Für Peter Hinkel aus dem rheinhessischen Framersheim ist alkoholfreier Wein seit vier Jahren ein Thema. In seiner Masterarbeit und im heimischen Betrieb. Mit 1.000 Flaschen ging es los. Mittlerweile baut der studierte Winzer auf 10 Prozent der Rebfläche Wein an, dem der Alkohol später wieder entzogen wird.  Der Wein wird zuerst genauso ausgebaut, wie sein promillereicher Bruder.

Peter Hinkel, Winzer aus Framersheim
„Tatsächlich ist die Kundschaft von alkoholfreiem Wein ganz unterschiedlich.

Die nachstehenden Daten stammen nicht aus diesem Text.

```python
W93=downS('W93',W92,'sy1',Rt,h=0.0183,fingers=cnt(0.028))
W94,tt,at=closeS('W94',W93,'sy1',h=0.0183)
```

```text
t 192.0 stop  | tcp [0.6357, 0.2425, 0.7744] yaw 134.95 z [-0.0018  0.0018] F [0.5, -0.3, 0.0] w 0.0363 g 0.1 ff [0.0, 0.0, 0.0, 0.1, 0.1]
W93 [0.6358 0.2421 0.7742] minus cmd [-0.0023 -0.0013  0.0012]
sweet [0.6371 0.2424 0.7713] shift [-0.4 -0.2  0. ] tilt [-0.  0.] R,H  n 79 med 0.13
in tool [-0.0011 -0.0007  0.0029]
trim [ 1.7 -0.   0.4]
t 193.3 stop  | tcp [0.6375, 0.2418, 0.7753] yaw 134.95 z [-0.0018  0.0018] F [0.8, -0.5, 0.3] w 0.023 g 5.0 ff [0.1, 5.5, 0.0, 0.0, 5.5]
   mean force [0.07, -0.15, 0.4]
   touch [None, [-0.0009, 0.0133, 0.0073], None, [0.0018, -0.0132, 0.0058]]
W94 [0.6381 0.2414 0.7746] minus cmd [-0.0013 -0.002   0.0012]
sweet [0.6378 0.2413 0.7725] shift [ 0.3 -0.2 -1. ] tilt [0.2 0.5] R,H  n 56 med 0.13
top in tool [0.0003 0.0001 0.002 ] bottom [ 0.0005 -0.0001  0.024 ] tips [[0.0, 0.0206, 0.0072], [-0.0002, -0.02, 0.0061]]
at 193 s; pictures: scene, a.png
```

Wir haben auf der einen Seite die jungen, gesundheitsbewussten Konsumenten, auf der anderen Seite aber auch die älteren Kunden, die einfach wegen gesundheitlicher Gründe auf Alkohol verzichten möchten.“

Deutscher Wein ist nicht mehr so gefragt, alkoholfreier allerdings schon, hier ist man gerade in Rheinland-Pfalz bei der Entwicklung der gesünderen Alternative ganz vorne mit dabei.

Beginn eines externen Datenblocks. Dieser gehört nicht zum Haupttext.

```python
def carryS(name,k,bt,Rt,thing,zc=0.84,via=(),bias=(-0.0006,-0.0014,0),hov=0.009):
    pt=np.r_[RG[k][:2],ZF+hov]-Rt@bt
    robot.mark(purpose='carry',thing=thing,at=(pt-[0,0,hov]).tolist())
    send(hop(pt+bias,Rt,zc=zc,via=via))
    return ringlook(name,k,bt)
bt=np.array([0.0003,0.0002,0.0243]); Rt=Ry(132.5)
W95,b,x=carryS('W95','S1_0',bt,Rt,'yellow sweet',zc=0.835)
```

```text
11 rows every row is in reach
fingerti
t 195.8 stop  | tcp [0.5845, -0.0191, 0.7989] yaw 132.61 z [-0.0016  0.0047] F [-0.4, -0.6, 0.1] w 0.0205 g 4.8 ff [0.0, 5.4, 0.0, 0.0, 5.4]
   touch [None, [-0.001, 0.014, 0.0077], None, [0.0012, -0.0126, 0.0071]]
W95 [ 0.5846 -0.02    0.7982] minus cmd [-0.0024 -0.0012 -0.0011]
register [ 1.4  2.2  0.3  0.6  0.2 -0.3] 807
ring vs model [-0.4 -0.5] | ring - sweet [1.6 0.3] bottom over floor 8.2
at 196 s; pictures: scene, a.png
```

Peter Hinkel, Winzer aus Framersheim
„Also grundsätzlich durch die Entalkoholisierung ziehen wir den Alkohol raus, dadurch auch quasi den Zucker. Heißt, wir haben ein Produkt, das viel weniger Kalorien enthält, als normaler Wein und natürlich auch keinen Alkohol, womit wir natürlich die Leber logischerweise schützten.“

Peter Hinkel und die meisten Winzer, die alkoholfreien Wein erzeugen, lassen ihn bei externen Anbietern entalkoholisieren. So eine Maschine kostet je nach Größe bis zu einer Million Euro. Das Verfahren ist kompliziert, denn Alkohol ist auch ein Geschmacksträger. Jochen Bähr produziert nur alkoholfreie Weine. Er nutzt eine Vakuumdestillationsanlage vom Dienstleistungszentrum ländlicher Raum in Neustadt. Der Alkohol kann hier schon bei sehr niedrigen Temperaturen entfernt werden.

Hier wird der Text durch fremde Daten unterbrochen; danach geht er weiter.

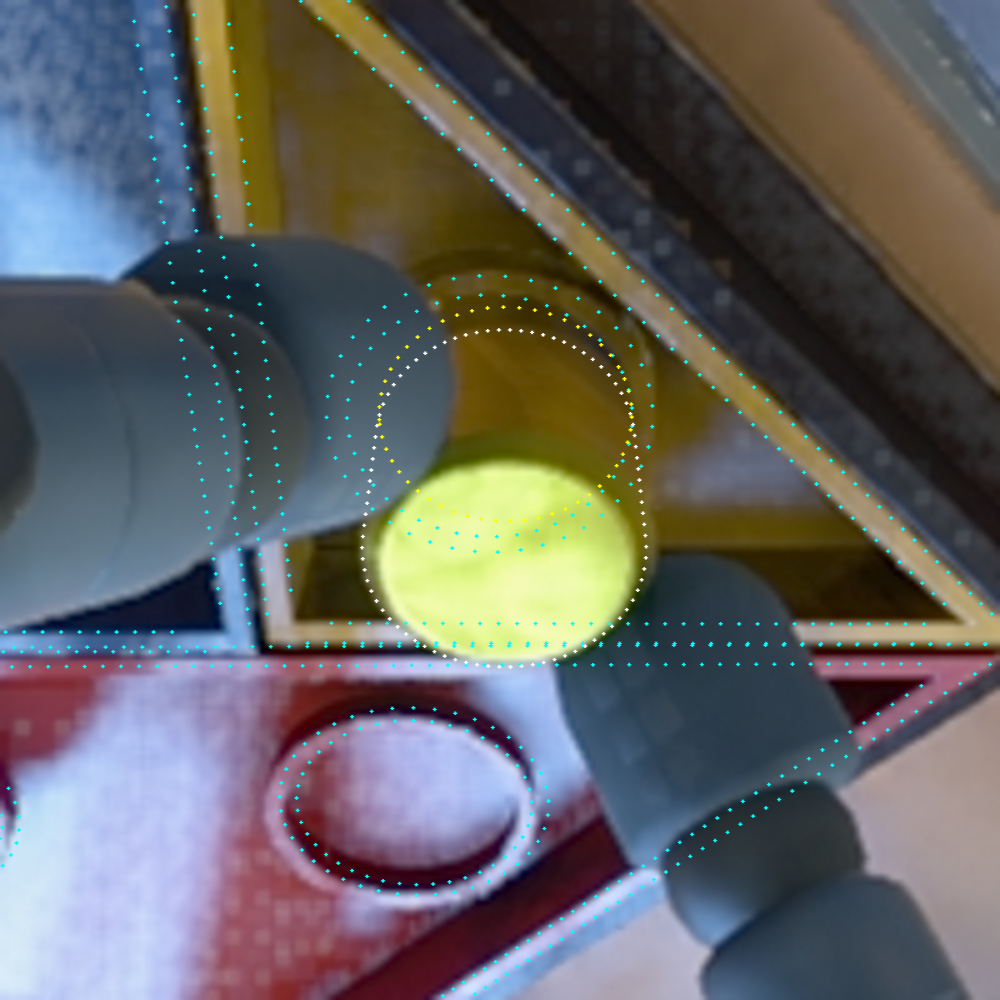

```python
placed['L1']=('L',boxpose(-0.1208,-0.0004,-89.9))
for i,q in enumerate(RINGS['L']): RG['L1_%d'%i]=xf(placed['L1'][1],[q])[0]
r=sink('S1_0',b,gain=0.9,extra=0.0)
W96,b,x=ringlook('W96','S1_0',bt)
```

Jochen Bähr, Winzer aus Neustadt
„Das heißt, durch den niedrigen Druck bleiben viel mehr Aromen im Wein erhalten, beziehungsweise auch Farbstoffe, Sie können sich vorstellen, wenn man das sehr heiß macht, dann verbrennt ja die Farbe, dann wird die ganz braun und dreckig und genauso ist es mit Aromen, die dann einfach erhalten bleiben, damit der Wein der herauskommt, nach Wein schmeckt und nicht nach Verbranntem.“

Um entalkoholisierten Wein geht es auch auf den Pfälzer Weinbautagen in Neustadt. Eine der wichtigsten Fachveranstaltungen für Weinbaubetriebe. Professor Dr. Ulrich Fischer ist Experte für alkoholfreien Wein. Für ihn ganz klar ein Markt, der boomt, der allerdings auch seinen Preis hat.

Prof. Dr. Ulrich Fischer, Leiter des Instituts für Weinbau, DLR Neustadt
„Der entalkoholisierte Wein muss teurer sein, wir starten mit was Gutem, wir ziehen 20 Prozent Volumen heraus, mit dem Entalkoholisieren und der Dienstleister bekommt auch noch Geld für diesen Service und deswegen kosten die Weine etwa zwei bis drei Euro mehr als die regulären Weine.“

Ungefähr 10 Prozent der Trauben des biodynamischen Weinguts Gustavshof in Gau-Heppenheim werden für eine andere, neue alkoholfreie Genussalternative ganz ohne Entalkoholisieren genutzt. Hier werden Proxys, also Stellvertreter, hergestellt. Die Basis ist Traubensaft, ihm werden Verjus, ein zitronenähnliches Konzentrat aus grünen Trauben und verschiedene Essigsorten hinzugefügt. Alles stammt aus dem eigenen Betrieb.

Andreas Roll, Winzer aus Gau-Heppenheim
„Im Prinzip hat man ja eine Vorstellung im Kopf. Wir haben schon viele Sachen probiert und man hat so ein Gefühl dafür, wie lange soll das im Mund schmecken, welche Süße möchte ich denn haben, wie süß oder herb darf es sich im Mund anfühlen und so versuche ich, die verschiedenen Zutaten, die alle auf Trauben basiert sind in unserem Falle, quasi so zu kombinieren, dass es halt ein schönes Geschmacksbild im Mund gibt.“

Ob Proxys oder alkoholfreier Wein. Es geht um gesündere Genussalternativen und auch darum, neue Kunden zu gewinnen. Denn die Nachfrage nach regulärem Wein sinkt, während die promillefreien Alternativen immer beliebter werden. Nicht nur im Dry January.